In the centre of each segment there is a branch of the portal vein, hepatic
artery and bile duct. In the periphery of each segment there is vascular outflow
through the hepatic veins.
- Right hepatic vein divides the right lobe into anterior and posterior segments.
- Middle hepatic vein divides the liver into right and left lobes (or right and left
hemiliver). This plane runs from the inferior vena cava to the gallbladder fossa.
- Left hepatic vein divides the left lobe into a medial and lateral part.
- Portal vein divides the liver into upper and lower segments.

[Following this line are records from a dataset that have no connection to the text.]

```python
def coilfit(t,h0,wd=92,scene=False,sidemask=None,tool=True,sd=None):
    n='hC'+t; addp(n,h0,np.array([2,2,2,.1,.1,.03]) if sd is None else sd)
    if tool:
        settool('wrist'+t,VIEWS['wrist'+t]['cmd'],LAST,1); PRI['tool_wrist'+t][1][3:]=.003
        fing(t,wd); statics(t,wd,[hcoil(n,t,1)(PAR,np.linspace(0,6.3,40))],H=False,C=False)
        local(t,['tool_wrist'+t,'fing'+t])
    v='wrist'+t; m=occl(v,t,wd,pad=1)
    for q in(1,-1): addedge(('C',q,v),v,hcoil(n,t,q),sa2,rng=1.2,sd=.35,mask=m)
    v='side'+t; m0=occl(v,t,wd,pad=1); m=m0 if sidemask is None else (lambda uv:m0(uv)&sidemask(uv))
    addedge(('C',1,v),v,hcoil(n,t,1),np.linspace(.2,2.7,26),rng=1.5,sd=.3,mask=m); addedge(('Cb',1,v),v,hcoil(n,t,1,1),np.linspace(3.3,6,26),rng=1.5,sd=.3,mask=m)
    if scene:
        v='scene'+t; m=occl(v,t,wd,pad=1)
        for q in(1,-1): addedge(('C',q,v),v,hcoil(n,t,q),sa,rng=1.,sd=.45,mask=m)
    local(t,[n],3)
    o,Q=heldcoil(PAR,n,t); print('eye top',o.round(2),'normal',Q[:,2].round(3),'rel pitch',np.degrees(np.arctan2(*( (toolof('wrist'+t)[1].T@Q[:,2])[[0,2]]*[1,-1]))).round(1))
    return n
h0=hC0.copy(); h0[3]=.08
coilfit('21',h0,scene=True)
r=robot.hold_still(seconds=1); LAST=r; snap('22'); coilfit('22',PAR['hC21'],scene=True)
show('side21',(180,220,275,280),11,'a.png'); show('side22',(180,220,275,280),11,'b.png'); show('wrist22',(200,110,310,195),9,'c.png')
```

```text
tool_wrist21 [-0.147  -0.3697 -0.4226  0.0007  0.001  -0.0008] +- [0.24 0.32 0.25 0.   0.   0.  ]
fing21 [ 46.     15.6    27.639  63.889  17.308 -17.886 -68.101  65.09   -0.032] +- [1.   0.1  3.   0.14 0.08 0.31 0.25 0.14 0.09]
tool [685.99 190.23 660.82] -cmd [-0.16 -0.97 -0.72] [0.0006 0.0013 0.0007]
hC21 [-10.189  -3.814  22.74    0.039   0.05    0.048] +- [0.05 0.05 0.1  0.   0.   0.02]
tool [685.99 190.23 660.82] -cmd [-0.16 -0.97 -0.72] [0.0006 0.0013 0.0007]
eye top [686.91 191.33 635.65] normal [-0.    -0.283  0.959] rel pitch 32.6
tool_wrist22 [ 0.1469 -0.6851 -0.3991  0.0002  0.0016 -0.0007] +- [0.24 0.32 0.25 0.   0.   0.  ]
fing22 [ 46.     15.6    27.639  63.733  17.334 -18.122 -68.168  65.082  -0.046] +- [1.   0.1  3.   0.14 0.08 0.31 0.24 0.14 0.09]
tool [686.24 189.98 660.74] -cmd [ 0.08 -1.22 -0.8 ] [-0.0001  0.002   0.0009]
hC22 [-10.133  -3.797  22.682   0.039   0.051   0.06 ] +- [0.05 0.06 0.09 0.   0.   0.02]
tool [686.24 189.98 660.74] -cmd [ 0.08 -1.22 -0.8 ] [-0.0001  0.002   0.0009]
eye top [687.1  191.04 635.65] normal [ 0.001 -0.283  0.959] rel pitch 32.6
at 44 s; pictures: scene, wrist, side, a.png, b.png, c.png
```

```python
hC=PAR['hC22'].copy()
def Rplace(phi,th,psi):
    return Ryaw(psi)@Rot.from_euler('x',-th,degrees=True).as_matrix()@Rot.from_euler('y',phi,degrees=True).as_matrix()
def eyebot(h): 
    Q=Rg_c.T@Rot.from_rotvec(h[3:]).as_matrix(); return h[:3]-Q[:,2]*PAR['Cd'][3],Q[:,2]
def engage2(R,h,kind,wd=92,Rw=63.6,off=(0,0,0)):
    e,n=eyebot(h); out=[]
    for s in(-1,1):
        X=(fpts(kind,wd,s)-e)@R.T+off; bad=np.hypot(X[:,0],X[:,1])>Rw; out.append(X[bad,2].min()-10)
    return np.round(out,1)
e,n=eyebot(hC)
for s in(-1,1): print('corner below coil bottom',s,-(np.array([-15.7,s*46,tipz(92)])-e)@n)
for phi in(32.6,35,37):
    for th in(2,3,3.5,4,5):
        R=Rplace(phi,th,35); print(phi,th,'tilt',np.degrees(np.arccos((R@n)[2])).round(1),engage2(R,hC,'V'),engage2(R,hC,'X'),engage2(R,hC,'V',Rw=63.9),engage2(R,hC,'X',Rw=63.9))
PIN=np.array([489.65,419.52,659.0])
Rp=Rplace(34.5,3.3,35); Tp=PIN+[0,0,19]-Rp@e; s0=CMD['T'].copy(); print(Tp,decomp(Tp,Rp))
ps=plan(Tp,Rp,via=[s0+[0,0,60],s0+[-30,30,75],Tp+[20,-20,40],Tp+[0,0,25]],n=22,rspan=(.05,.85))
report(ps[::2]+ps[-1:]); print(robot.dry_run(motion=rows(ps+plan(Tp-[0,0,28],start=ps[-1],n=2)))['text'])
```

The left and right portal veins branch superiorly and inferiorly to project into the
center of each segment.
Because of this division into self-contained units, each segment can be resected
without damaging those remaining. For the liver to remain viable, resections must
proceed along the vessels that define the peripheries of these segments. This means,
that resection-lines parallel the hepatic veins.
The centrally located portal veins, bile ducts, and hepatic arteries are preserved.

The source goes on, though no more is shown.